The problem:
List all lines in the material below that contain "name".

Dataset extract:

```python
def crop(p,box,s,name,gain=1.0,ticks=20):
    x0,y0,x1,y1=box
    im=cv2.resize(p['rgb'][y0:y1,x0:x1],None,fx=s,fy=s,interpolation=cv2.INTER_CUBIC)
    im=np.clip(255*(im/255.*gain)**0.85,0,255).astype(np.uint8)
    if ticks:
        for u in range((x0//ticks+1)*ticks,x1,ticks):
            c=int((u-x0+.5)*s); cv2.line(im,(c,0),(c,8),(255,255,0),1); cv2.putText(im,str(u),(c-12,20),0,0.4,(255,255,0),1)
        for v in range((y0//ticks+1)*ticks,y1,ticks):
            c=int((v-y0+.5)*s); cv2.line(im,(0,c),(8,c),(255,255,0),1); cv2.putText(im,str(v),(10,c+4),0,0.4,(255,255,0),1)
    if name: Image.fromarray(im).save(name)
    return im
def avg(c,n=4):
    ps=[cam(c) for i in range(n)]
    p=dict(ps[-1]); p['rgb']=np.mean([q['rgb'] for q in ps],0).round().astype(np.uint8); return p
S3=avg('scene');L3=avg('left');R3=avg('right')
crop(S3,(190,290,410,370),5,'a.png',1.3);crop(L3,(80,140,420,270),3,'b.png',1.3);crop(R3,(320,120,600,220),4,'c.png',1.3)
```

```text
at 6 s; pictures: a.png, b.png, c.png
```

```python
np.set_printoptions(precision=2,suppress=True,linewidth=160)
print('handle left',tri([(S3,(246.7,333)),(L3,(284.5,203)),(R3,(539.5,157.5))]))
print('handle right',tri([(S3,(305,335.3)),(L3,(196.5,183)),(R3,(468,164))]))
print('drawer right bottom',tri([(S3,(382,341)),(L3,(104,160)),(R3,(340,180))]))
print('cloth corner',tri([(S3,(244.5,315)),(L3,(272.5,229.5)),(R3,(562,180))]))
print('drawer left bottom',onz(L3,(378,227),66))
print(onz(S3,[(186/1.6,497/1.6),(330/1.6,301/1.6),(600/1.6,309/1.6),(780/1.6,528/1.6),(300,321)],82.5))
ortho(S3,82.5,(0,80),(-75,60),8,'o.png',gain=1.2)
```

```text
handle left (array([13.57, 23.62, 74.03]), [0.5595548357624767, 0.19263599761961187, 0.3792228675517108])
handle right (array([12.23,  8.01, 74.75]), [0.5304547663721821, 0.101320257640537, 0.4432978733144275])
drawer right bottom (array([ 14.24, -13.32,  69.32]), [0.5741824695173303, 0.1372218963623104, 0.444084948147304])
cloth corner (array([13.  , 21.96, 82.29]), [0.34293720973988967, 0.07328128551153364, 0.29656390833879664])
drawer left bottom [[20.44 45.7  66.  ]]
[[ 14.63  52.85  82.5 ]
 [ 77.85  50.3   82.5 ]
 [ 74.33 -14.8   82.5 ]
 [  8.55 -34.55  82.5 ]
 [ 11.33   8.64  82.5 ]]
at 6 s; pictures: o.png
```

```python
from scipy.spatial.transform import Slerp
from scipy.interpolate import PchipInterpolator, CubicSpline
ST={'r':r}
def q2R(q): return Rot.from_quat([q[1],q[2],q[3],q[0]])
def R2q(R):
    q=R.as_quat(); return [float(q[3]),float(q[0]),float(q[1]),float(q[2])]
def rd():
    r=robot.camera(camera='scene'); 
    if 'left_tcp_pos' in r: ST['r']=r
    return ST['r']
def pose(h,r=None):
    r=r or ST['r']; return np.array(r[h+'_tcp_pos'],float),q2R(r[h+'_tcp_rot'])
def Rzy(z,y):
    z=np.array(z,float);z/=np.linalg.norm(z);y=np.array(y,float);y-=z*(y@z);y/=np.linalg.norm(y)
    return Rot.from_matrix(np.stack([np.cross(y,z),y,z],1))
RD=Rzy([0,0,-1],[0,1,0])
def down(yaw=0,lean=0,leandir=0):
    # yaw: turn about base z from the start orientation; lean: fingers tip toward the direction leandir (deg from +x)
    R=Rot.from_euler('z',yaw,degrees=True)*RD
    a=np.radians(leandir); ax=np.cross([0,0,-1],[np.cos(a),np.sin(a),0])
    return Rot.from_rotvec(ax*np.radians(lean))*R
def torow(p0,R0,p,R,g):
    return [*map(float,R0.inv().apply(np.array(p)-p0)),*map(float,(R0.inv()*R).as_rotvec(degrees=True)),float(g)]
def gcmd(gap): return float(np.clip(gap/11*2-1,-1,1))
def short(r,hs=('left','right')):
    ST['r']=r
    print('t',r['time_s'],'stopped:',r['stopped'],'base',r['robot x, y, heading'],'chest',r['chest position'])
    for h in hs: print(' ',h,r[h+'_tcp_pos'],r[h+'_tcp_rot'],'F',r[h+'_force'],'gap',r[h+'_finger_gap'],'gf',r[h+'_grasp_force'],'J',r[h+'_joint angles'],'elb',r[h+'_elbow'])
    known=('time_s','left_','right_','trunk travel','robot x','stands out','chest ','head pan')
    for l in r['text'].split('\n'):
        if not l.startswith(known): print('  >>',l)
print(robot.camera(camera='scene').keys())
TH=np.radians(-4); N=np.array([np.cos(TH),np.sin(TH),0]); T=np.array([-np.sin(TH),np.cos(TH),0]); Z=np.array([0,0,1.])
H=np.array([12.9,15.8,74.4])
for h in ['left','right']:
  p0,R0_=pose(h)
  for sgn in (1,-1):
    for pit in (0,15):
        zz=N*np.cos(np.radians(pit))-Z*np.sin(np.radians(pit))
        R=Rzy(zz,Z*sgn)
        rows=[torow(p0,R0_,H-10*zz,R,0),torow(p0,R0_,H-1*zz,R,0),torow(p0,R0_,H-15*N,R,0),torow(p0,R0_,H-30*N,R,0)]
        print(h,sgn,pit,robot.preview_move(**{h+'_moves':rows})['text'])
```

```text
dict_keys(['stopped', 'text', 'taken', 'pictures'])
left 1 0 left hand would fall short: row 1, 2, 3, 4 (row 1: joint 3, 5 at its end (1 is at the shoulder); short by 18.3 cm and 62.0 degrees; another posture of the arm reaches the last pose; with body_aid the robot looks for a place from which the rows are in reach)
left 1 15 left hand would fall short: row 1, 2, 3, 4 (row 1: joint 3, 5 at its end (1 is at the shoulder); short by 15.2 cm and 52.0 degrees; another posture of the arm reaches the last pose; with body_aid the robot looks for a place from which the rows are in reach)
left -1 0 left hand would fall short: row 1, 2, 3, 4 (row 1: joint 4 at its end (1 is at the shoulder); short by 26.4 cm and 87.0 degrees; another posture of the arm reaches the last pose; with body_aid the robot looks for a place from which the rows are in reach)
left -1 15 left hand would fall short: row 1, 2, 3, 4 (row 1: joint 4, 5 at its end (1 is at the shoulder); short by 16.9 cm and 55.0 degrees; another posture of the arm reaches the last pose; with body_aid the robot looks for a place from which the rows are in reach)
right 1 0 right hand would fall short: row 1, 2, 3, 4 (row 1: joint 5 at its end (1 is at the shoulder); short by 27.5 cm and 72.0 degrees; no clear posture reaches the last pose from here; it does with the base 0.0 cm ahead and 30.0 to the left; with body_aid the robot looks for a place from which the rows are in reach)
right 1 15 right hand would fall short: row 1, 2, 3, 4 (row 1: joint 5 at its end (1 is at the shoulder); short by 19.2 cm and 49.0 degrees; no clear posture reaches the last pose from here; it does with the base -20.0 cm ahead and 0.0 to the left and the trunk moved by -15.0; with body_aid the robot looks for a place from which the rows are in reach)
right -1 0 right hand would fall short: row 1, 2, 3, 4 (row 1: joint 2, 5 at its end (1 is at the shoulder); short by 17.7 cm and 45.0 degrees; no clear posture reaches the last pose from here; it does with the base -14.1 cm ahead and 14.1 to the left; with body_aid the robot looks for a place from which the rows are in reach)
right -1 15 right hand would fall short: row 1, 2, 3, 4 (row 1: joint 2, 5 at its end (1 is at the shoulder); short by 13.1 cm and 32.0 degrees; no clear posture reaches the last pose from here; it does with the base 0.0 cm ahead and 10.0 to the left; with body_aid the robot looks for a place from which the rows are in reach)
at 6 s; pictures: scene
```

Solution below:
def crop(p,box,s,name,gain=1.0,ticks=20):
    if name: Image.fromarray(im).save(name)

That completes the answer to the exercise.